Community with Cocktails: Mediabistro CEO Laurel Touby
Like Linus with his blanket or Homer Simpson with a Duff, Laurel Touby has made the feather boa a symbolic accoutrement all her own. In fact, the grand dame of MediaBistro.com—now the ubiquitous site for the media cognoscenti, which pulls in just under $5 million in revenue annually and employs 21 full-time staffers—is rarely seen in public without one.
“Men just love the feather boa,” Touby says while en route to the airport for a holiday trip. “When I was attracting a mate back in the 90s, before I got married, the feather boa was quite significant at parties because it brought men to my side. I don’t know what it symbolizes though, now. I guess fun and fluffy, warm parties.”
Whether Touby’s being snarky or sincere when it comes to said boa’s significance isn’t important, because it’s as aligned with her professional aura as “fluffy, warm parties” are with the word MediaBistro. Before it became the internationally-established web property it is now, garnering 4,500,000 page views/banner impressions per month and reaching out to more than 82,000 daily news subscribers, MediaBistro was simply a way for its founder to meet more people in her chosen profession. Its origins can be traced back to Laurel Touby’s early and alienating experiences in the journalistic milieu of New York City.

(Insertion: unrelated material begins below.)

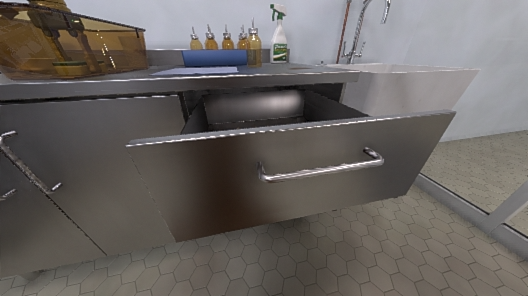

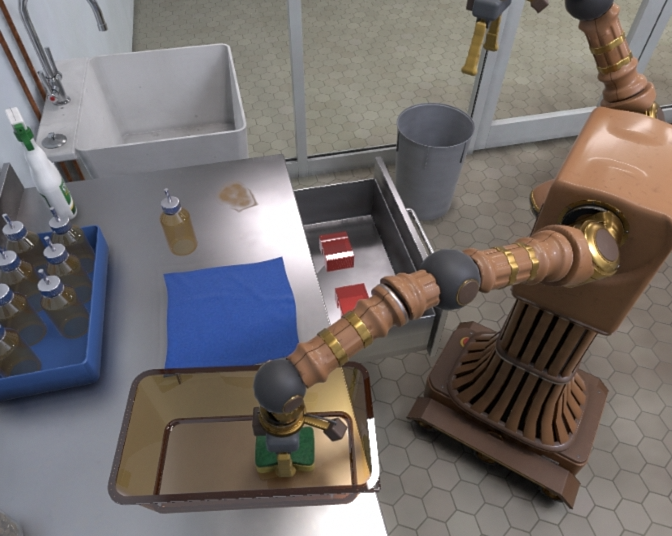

Having left her native Miami in 1981 to chase big city dreams, Touby initially took on freelance writing gigs for various business publications, as well as media planning gig at Young & Rubicam here in New York to support herself. Soon enough, she found even greater success, landing a gig as a contributing editor at Glamour.
But despite the strides she was making in her professional field, Touby couldn’t shake the sense of isolation she felt from the world of New York City journos.
“I was lonely,” Touby admits. “I didn’t go to Harvard, Yale or Brown where all the Harper’s interns went. I came to New York all by myself and I broke into the media through the backdoor. I worked at home. I didn’t have a place to go to meet other people like me. There was no community center for journalists, no active press club or no one bar where they all hung out that you [could] go and meet your fellow [writers]. So I felt very disconnected and out of touch.”
Fortunately, a chance meeting with another scribe would change all that. “I ran into this other journalist named Russ Baker and he was working as a freelancer for the Village Voice,” Touby recalls. “And he suggested that we throw a party. This would be a way for us to both expand our world of media people that we knew. He knew five media people and I knew five media people, and together, we’d have ten friends in the media. That was the original concept: to make more friends in the media where we’re sharing the same experiences.”
Thus, MediaBistro was (un)officially born, and while the initial get-together only welcomed 10 or so guests, word spread—fast. “It quickly grew from 10 to 50 to 100, and soon we [had] 600 people on the list,” Touby says. “People loved the idea that I wore a boa and I introduced people around to one another. That made the parties different and special. You can go to any party and stand in the corner by yourself with a drink. But you can’t just go to any party and get introduced to people. This was also pre e-mail, pre-web; it was kind of the original viral.”
But just as the parties continued to flourish, so did the Internet, as sites like Yahoo and AOL emerged with newfangled strategies that would fuse content with advertising. However, Touby’s initial concept for Mediabistro.com in 1997 didn’t involve monetization. Just like Craigslist today, the blueprints for the site were drafted from a community-oriented mindset where fellow media-philes could post job listings and interact.
“When the website went up,” she says, “it went up with the idea of being the community center for the media, where people can meet 24/7 and do all the things they were doing at the parties. It was just a fun little project [at the time]. The idea was to give value to the media people themselves and let them discover it and user-generate content, so to speak.”